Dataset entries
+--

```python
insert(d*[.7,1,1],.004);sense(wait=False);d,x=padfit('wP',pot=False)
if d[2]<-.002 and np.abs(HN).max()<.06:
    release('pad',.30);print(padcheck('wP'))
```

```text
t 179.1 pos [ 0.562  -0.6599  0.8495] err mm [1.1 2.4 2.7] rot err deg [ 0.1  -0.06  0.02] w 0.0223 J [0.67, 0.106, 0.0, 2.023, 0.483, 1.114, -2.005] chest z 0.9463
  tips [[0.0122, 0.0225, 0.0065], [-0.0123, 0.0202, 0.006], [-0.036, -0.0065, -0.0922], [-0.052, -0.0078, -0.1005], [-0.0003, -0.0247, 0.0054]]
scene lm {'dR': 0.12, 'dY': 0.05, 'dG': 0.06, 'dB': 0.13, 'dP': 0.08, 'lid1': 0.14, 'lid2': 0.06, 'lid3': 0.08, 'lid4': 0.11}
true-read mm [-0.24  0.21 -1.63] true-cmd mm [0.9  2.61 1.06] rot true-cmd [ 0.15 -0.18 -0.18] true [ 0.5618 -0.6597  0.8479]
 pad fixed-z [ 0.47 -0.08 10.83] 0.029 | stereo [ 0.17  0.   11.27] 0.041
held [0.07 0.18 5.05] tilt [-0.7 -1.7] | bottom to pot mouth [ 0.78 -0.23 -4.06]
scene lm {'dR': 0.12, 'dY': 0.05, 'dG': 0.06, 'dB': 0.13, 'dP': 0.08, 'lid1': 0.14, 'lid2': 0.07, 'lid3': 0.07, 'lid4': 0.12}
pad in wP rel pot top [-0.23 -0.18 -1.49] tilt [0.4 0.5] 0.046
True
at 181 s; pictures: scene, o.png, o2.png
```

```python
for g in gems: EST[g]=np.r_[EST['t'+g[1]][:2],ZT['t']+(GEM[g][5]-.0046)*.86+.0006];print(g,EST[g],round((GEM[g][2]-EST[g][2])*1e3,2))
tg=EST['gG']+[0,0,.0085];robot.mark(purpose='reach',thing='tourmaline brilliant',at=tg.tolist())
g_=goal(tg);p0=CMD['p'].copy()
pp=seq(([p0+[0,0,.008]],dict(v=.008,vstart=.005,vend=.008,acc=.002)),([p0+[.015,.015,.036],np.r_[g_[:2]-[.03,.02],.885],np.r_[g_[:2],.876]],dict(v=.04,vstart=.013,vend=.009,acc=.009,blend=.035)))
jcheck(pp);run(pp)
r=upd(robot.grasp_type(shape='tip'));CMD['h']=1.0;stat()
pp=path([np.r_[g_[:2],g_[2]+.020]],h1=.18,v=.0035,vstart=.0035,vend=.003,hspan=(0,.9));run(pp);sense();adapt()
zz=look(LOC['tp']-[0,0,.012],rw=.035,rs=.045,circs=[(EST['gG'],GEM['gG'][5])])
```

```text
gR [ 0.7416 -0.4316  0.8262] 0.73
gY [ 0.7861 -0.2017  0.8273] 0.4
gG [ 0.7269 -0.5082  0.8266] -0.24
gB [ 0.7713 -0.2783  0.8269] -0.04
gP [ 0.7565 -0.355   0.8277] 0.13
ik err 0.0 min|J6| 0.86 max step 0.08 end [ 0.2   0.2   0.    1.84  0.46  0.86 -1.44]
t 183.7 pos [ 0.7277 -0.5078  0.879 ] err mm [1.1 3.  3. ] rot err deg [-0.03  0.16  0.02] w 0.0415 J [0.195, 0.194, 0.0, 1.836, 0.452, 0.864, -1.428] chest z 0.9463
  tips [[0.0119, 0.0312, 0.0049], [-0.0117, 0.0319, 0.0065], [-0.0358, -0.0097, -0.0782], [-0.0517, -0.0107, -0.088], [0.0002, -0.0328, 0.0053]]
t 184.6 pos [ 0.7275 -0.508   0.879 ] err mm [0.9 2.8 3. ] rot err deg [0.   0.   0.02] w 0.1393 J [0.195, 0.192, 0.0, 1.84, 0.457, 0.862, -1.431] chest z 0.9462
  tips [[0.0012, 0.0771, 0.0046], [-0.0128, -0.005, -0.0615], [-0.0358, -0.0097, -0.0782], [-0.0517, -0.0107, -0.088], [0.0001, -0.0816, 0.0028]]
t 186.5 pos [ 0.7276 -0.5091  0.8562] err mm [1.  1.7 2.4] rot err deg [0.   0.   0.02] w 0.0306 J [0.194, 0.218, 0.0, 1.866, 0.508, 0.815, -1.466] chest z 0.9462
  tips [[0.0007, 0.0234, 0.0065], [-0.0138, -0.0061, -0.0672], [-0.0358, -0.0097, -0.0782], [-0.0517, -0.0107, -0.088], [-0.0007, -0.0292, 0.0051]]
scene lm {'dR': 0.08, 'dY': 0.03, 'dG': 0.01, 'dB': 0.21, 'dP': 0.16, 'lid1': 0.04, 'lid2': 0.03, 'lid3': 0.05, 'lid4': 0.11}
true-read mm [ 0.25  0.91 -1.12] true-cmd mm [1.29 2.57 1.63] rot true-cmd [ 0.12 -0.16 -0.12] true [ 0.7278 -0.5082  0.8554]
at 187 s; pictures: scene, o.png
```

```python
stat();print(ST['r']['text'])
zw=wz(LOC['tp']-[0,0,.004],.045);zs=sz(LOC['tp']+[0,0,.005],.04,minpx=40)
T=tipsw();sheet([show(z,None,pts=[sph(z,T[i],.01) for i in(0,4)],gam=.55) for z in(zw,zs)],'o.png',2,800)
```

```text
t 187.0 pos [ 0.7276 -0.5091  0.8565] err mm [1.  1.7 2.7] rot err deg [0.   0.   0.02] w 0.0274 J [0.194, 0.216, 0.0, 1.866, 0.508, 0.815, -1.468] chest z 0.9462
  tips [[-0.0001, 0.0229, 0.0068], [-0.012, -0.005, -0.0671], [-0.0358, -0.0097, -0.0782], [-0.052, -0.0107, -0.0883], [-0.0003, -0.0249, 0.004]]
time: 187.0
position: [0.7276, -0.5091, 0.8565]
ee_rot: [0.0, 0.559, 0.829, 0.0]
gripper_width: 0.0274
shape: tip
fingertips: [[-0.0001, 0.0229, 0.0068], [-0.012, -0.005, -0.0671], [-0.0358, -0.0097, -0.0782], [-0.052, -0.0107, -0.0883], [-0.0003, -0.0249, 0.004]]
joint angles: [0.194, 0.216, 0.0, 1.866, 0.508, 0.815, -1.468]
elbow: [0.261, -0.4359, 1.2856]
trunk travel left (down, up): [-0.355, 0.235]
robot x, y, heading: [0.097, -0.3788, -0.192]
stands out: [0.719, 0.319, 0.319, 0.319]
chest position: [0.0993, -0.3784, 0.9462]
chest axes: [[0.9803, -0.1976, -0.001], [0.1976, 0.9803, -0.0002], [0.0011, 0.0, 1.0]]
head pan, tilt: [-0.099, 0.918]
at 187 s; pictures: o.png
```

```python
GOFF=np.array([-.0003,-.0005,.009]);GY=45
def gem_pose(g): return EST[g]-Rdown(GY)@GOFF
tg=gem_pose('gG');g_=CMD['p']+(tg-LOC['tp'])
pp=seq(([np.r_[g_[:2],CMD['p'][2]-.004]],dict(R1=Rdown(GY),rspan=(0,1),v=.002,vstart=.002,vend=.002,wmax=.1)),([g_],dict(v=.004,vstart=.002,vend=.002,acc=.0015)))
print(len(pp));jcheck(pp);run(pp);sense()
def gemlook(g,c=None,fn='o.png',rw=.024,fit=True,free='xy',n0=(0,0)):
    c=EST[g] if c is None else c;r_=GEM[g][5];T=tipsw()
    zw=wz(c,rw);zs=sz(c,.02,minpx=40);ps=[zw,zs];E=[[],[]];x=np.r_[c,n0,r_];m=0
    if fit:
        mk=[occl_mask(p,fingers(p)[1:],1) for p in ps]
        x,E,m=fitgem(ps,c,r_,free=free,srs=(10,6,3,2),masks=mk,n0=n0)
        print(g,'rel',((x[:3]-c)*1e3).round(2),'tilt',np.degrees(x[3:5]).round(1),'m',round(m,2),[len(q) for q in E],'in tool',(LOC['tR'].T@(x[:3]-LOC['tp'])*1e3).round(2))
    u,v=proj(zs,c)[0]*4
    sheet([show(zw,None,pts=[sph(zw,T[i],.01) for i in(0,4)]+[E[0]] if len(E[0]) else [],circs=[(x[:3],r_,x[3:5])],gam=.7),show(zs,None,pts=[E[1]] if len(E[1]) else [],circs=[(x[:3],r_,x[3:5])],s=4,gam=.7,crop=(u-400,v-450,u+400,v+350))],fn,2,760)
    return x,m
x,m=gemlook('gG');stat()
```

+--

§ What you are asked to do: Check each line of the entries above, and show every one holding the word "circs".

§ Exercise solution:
zz=look(LOC['tp']-[0,0,.012],rw=.035,rs=.045,circs=[(EST['gG'],GEM['gG'][5])])
    sheet([show(zw,None,pts=[sph(zw,T[i],.01) for i in(0,4)]+[E[0]] if len(E[0]) else [],circs=[(x[:3],r_,x[3:5])],gam=.7),show(zs,None,pts=[E[1]] if len(E[1]) else [],circs=[(x[:3],r_,x[3:5])],s=4,gam=.7,crop=(u-400,v-450,u+400,v+350))],fn,2,760)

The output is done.